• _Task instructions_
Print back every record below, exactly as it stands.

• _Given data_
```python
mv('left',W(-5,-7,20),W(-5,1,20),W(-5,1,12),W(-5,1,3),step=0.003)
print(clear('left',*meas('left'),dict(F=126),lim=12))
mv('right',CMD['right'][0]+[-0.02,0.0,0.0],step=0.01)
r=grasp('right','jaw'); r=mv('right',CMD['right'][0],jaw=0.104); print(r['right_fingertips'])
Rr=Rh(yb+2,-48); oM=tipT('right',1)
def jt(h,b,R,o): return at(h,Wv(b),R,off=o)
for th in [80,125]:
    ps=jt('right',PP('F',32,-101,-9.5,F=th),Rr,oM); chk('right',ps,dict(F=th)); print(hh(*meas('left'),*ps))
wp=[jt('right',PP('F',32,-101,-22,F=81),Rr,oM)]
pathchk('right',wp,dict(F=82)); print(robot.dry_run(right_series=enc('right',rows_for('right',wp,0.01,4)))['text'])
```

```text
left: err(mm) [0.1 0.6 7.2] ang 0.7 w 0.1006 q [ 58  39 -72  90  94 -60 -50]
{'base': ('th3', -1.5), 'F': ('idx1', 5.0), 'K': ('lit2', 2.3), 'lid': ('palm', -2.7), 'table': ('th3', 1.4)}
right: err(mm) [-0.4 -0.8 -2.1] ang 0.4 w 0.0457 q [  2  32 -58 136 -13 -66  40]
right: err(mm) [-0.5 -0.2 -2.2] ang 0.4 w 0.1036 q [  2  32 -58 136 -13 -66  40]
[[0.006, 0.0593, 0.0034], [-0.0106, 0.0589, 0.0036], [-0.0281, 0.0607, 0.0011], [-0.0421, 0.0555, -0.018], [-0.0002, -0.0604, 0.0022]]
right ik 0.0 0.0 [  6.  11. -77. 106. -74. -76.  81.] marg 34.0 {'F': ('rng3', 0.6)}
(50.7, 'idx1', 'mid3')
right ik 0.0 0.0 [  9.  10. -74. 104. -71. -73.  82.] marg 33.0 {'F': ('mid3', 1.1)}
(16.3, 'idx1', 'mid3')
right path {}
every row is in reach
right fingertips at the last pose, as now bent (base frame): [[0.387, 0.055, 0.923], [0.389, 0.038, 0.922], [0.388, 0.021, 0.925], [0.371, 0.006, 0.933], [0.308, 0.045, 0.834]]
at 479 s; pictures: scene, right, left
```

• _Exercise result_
```python
mv('left',W(-5,-7,20),W(-5,1,20),W(-5,1,12),W(-5,1,3),step=0.003)
print(clear('left',*meas('left'),dict(F=126),lim=12))
mv('right',CMD['right'][0]+[-0.02,0.0,0.0],step=0.01)
r=grasp('right','jaw'); r=mv('right',CMD['right'][0],jaw=0.104); print(r['right_fingertips'])
Rr=Rh(yb+2,-48); oM=tipT('right',1)
def jt(h,b,R,o): return at(h,Wv(b),R,off=o)
for th in [80,125]:
    ps=jt('right',PP('F',32,-101,-9.5,F=th),Rr,oM); chk('right',ps,dict(F=th)); print(hh(*meas('left'),*ps))
wp=[jt('right',PP('F',32,-101,-22,F=81),Rr,oM)]
pathchk('right',wp,dict(F=82)); print(robot.dry_run(right_series=enc('right',rows_for('right',wp,0.01,4)))['text'])
```

```text
left: err(mm) [0.1 0.6 7.2] ang 0.7 w 0.1006 q [ 58  39 -72  90  94 -60 -50]
{'base': ('th3', -1.5), 'F': ('idx1', 5.0), 'K': ('lit2', 2.3), 'lid': ('palm', -2.7), 'table': ('th3', 1.4)}
right: err(mm) [-0.4 -0.8 -2.1] ang 0.4 w 0.0457 q [  2  32 -58 136 -13 -66  40]
right: err(mm) [-0.5 -0.2 -2.2] ang 0.4 w 0.1036 q [  2  32 -58 136 -13 -66  40]
[[0.006, 0.0593, 0.0034], [-0.0106, 0.0589, 0.0036], [-0.0281, 0.0607, 0.0011], [-0.0421, 0.0555, -0.018], [-0.0002, -0.0604, 0.0022]]
right ik 0.0 0.0 [  6.  11. -77. 106. -74. -76.  81.] marg 34.0 {'F': ('rng3', 0.6)}
(50.7, 'idx1', 'mid3')
right ik 0.0 0.0 [  9.  10. -74. 104. -71. -73.  82.] marg 33.0 {'F': ('mid3', 1.1)}
(16.3, 'idx1', 'mid3')
right path {}
every row is in reach
right fingertips at the last pose, as now bent (base frame): [[0.387, 0.055, 0.923], [0.389, 0.038, 0.922], [0.388, 0.021, 0.925], [0.371, 0.006, 0.933], [0.308, 0.045, 0.834]]
at 479 s; pictures: scene, right, left
```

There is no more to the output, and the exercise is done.